I mentioned using Haven Life for my life insurance earlier in this article, and they gave me access to a free will through TrustAndWill.com, which we took advantage of. Normally it would have been about $130.
It was extremely easy to set up. The part that takes the most time is carefully choosing the executor of the estate. I talked to a few friends to make sure they were willing and aware of the implications it could have for them. We decided on a friend of mine who embraces FI principles and would carry out our wishes while being impartial to family pressure.
Peace of Mind
It’s great knowing our assets will be distributed exactly how we want if our children were to find themselves without us. We also got to choose who would raise our kids if we kick the bucket. Without a will, they often go to the loudest relative (the one who puts up the most effort). Kids would belong to the state in the interim, which doesn’t sound like something any sane parent would put their kid through.
Tomorrow.me has a free app where you can get a will set up in 10 minutes. TrustAndWill was great and is around $100 for a will (or free with a Haven Life policy). They also included a Healthcare proxy and Power of Attorney which are important in their own right should you become incapacitated. Otherwise you’re looking at a meeting with a lawyer.
UPDATE May 27 2020: Sofi now offers a free will for their members through Ladder.
Sofi is proving to be a great one stop shop for lowering student loans, having a high interest rate for online savings, brokerage and retirement accounts that offer fractional shares, wills, life insurance, mortgages, and more.
Also note that having a trust set up can be better than wills but it depends on your situation.

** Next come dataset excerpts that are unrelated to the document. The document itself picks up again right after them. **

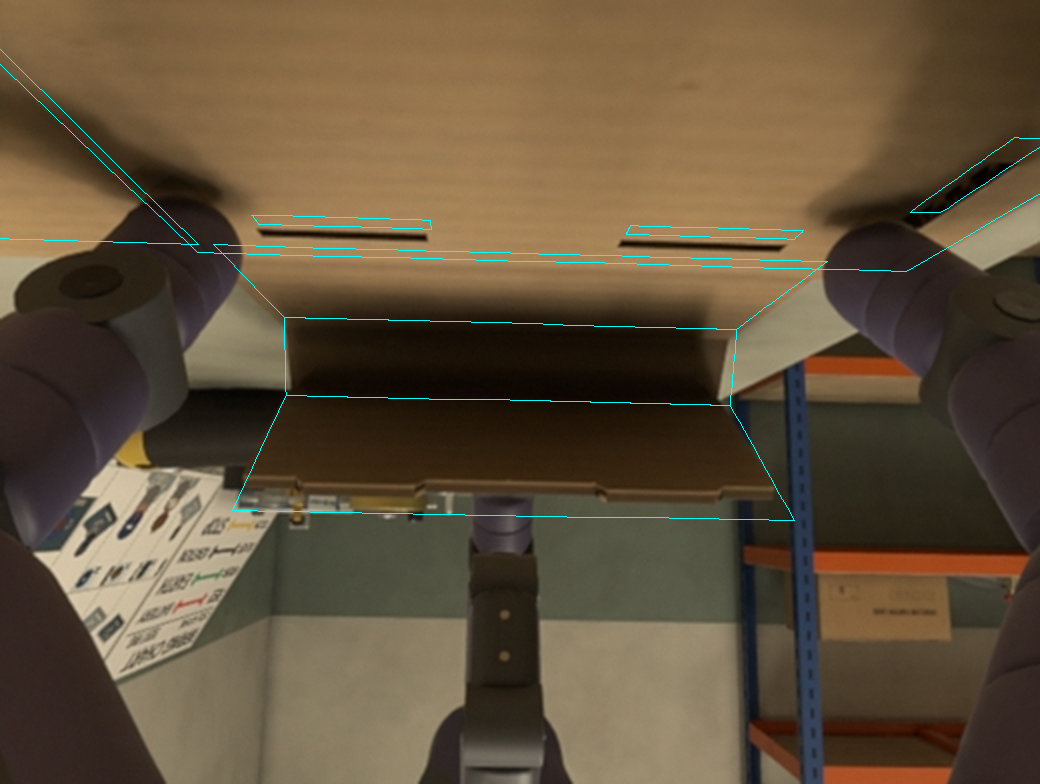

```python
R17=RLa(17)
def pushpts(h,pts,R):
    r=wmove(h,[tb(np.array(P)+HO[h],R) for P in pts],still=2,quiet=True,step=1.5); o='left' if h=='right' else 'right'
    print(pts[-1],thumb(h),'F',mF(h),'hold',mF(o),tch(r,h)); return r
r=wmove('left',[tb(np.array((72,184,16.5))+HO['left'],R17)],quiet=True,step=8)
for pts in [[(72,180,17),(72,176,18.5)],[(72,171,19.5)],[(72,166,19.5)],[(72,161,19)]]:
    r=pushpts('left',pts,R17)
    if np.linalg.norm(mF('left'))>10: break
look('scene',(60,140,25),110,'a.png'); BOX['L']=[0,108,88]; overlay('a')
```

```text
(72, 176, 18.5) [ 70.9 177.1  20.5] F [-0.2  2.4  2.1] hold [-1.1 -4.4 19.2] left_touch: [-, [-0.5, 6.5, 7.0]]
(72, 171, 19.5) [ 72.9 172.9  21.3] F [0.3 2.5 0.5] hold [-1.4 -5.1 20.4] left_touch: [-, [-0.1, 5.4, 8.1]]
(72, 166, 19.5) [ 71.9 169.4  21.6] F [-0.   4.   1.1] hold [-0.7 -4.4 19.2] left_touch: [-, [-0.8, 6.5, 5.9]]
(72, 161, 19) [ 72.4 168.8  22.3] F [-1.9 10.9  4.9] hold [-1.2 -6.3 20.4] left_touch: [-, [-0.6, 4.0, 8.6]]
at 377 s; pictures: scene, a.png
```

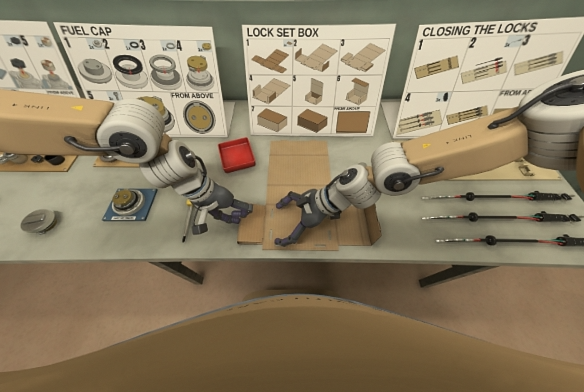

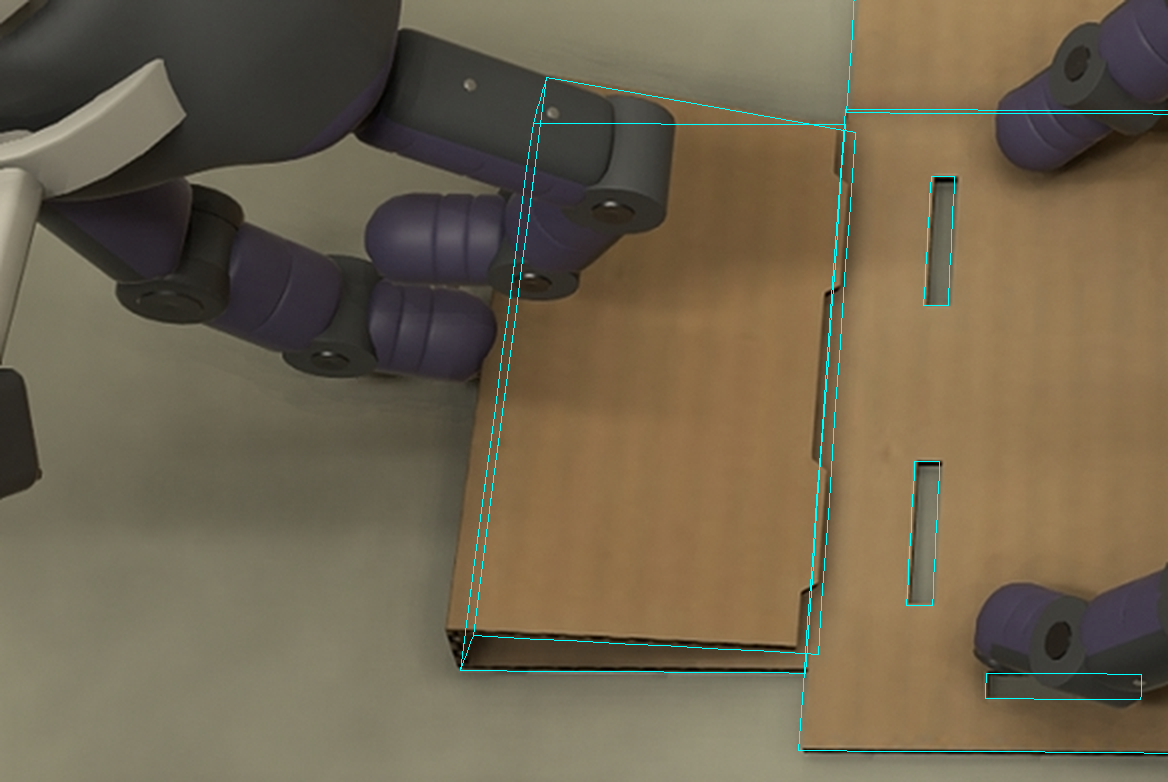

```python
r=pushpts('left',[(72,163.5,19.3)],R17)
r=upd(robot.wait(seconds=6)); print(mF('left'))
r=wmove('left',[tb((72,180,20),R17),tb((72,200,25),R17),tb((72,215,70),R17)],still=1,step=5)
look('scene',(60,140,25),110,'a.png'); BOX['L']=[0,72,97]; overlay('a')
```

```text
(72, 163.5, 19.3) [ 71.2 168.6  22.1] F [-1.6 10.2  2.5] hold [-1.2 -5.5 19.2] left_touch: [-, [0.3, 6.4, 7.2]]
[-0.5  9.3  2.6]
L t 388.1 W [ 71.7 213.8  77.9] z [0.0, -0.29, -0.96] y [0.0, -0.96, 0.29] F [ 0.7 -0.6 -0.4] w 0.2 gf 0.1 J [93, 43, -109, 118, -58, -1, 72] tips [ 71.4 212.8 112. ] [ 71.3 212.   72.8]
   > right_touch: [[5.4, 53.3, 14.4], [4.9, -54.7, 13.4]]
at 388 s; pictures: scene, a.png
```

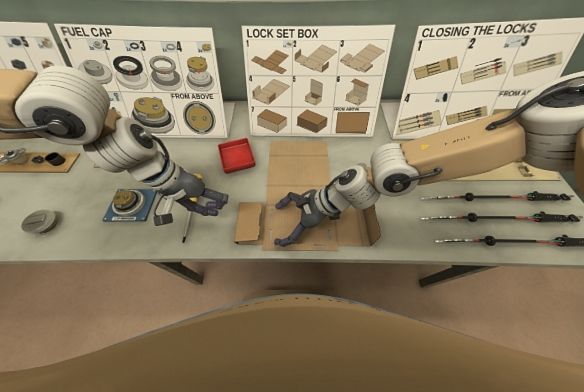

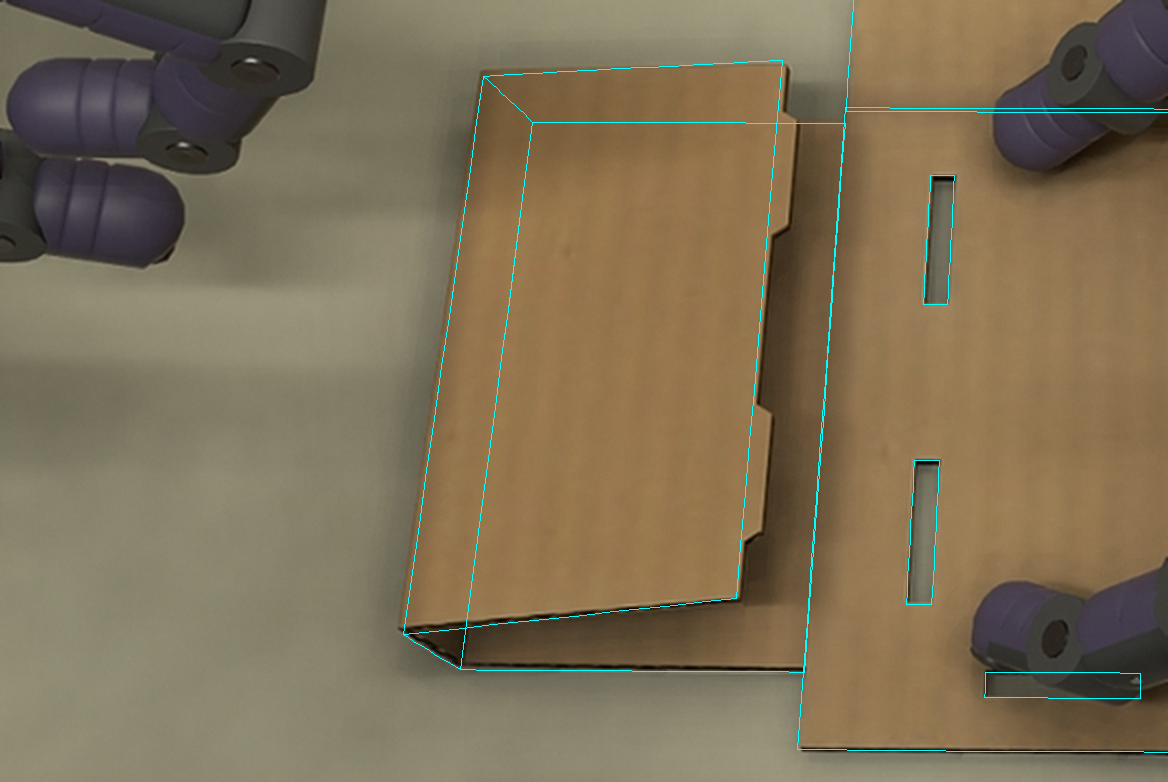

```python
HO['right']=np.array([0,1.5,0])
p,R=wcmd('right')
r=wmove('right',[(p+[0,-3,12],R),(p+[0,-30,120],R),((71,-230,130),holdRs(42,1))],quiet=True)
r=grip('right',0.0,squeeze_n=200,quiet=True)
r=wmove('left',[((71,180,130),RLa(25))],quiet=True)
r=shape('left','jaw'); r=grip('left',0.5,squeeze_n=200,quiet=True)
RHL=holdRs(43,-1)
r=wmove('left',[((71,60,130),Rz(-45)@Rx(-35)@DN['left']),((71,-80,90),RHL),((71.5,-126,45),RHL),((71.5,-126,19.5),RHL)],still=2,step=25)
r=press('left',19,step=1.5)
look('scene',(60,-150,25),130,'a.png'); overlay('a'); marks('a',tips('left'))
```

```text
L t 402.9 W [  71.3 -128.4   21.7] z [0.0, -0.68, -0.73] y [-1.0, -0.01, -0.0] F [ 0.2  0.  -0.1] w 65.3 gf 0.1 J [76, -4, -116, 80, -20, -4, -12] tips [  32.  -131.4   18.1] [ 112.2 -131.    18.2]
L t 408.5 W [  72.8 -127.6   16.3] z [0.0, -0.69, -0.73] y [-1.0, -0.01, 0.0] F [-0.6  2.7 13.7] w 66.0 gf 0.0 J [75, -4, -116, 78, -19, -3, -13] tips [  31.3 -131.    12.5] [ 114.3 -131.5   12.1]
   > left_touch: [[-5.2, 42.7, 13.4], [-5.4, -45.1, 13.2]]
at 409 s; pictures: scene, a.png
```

Usually you would need significant assets or a special circumstance, like I had. That is a whole other blog post.
Stock Market
Lot’s of people think that the stock market is risky. This isn’t entirely true.

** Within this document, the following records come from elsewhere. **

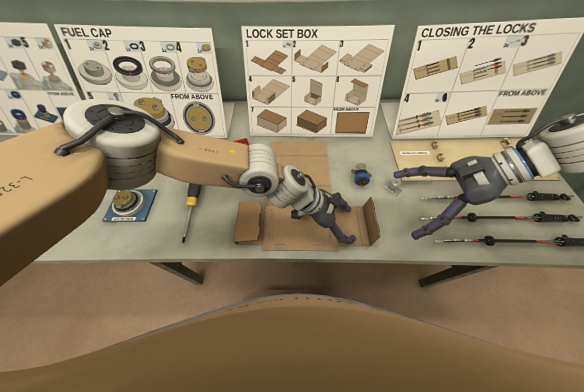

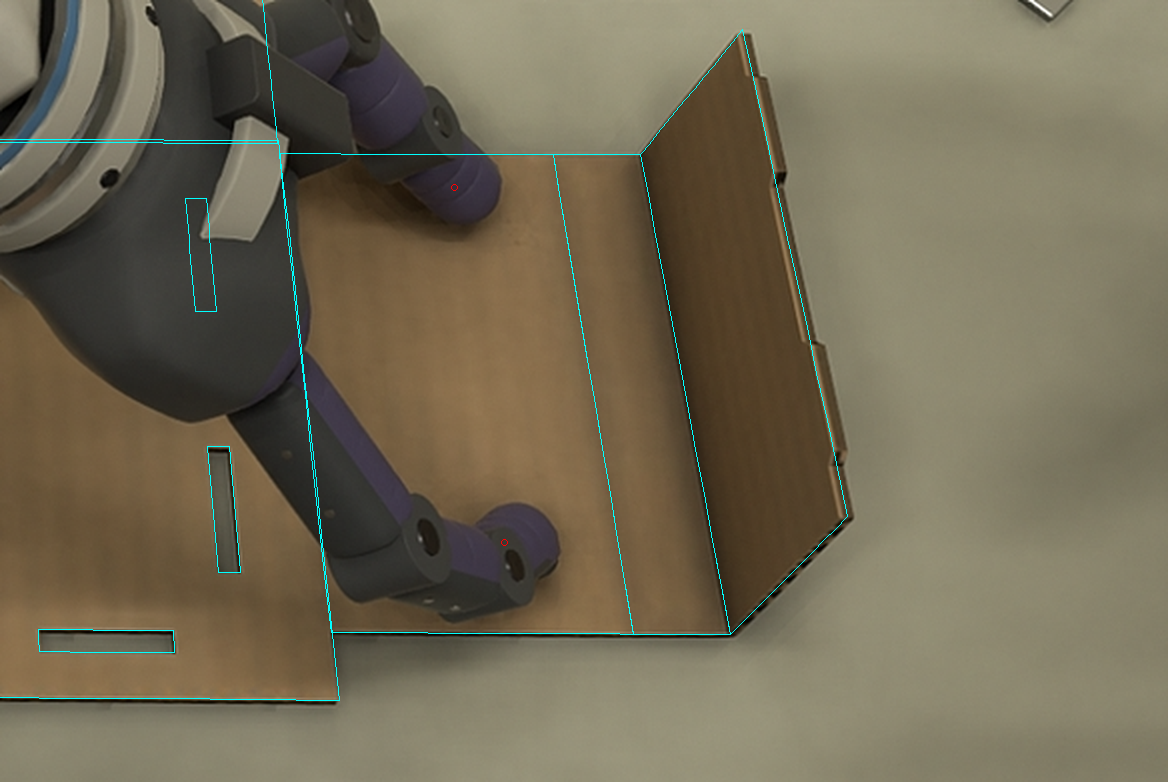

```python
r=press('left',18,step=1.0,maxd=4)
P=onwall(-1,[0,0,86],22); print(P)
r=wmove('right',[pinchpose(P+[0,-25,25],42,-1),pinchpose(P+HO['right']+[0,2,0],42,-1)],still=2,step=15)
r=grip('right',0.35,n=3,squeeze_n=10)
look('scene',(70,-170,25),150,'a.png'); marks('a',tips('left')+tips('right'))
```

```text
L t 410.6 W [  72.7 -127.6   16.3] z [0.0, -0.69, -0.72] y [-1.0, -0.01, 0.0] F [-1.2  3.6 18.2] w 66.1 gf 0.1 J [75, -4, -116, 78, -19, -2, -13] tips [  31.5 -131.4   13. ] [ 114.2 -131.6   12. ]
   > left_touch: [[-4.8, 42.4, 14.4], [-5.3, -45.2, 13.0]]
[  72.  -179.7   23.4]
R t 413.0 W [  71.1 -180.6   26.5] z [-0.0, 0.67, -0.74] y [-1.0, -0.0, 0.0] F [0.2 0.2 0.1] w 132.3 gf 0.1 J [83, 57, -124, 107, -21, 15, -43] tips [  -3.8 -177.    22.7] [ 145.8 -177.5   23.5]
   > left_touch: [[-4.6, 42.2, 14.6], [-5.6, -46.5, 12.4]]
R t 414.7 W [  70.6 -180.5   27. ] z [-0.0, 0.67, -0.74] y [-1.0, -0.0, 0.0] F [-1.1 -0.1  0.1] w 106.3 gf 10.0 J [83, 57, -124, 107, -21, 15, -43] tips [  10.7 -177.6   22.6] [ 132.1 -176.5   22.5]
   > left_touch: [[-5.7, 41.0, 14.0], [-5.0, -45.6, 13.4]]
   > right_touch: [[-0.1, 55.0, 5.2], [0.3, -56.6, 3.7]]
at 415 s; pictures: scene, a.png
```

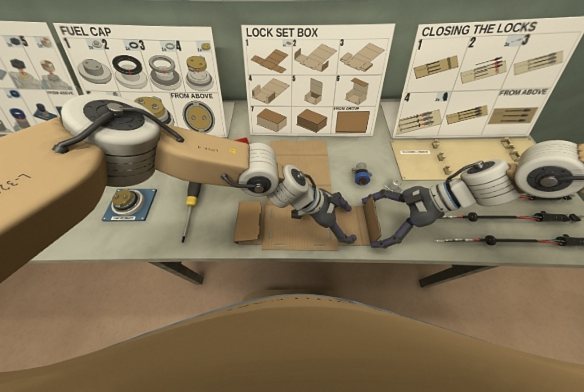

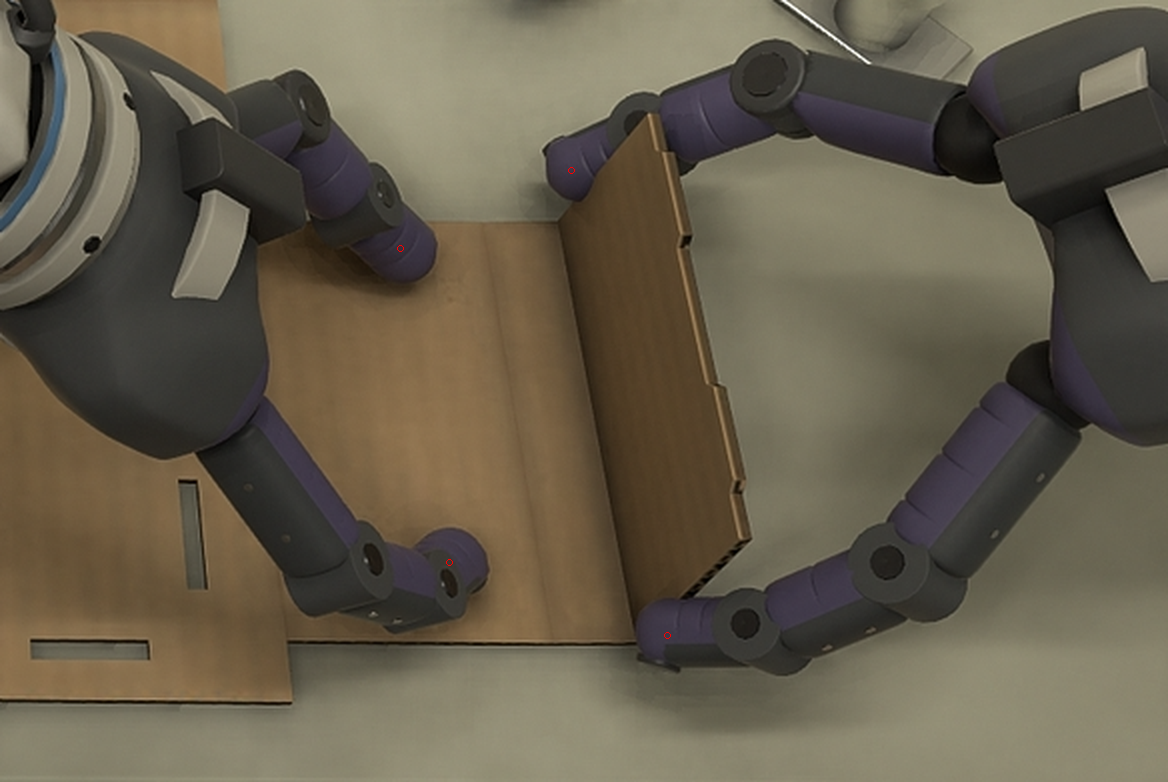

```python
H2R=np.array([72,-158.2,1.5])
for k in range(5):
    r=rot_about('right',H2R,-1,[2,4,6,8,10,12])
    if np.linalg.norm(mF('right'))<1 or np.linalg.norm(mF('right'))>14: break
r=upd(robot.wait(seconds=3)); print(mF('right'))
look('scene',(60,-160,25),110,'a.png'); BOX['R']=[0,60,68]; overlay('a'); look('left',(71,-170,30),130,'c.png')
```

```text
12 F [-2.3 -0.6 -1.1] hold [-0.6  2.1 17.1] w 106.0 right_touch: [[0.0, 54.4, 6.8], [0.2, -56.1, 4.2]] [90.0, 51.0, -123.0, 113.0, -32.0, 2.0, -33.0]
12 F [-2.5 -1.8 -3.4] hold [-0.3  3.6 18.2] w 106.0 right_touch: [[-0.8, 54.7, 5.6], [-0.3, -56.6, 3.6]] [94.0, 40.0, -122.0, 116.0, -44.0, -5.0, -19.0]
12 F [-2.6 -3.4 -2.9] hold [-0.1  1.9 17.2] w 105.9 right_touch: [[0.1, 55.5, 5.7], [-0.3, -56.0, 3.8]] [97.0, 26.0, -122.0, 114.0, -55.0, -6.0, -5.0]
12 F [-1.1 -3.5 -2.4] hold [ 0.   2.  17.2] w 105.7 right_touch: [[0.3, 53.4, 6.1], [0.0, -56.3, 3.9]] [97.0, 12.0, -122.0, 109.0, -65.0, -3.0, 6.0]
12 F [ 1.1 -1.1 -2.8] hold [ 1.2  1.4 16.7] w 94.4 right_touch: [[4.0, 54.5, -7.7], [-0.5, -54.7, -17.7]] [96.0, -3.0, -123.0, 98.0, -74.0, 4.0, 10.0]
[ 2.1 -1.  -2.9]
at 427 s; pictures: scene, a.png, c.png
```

Taking the market as a whole, volatility is a better descriptor.
There is far more risk with individual companies, which is why I and Warren Buffett recommend broad passive index funds. It is difficult to get good returns on your money without increased risk or volatility. Index funds greatly reduce risk, but not volatility.
Let’s look at the S&P 500 for example, which is simply the 500 largest companies in America across each sector of the economy. When you buy an index fund like SPY that tacks those companies, your money is very spread out.
It doesn’t make much difference to you if one company out of 500 goes bankrupt, and it does happen sometimes. But if that company decreases in size to a certain point, it is replaced by a different company in the sector. It is self cleansing.
So the point is, invest anything you can afford to!
Some other general advice:
- Watch your fees or “expense ratios,” the lower the better. Most Vanguard funds are extremely cheap, around .03 and .2%
- Avoid funds with loads on the front or back. This is a charge just to get in or out of a fund.
- Use a free tool like Personal Capital to analyze your portfolio and allocate your investments better
- Avoid jumping in and out of the market. The best investors are dead people and people who forgot their account existed, because they never sell (and never pay extra in taxes). The average investor gets returns around 3.5% compared to the S&P 500’s average 7-10%. This is largely due to market timing.
- Don’t invest more than you can afford. Have an emergency fund of some amount in place first.
- Use the 3 Fund Portfolio to outperform 80% of all professional fund managers (net of fees)
- If you’re young, try to fund a Roth IRA and Roth 401k rather than traditional IRA’s and 401k’s.
Conclusion
I hope this doesn’t seem overwhelming, but if it is, shoot me an email at FrugalStu72@gmail.com and I’ll see if I can answer your questions better.
Additionally, you work for or interact with money in some way probably every day, so I would strongly recommend you try to read 1 article a week on finance. You ought to know something about the stuff that allows you to live your life. If an article is too much, consider a podcast episode, like Stacking Benjamins.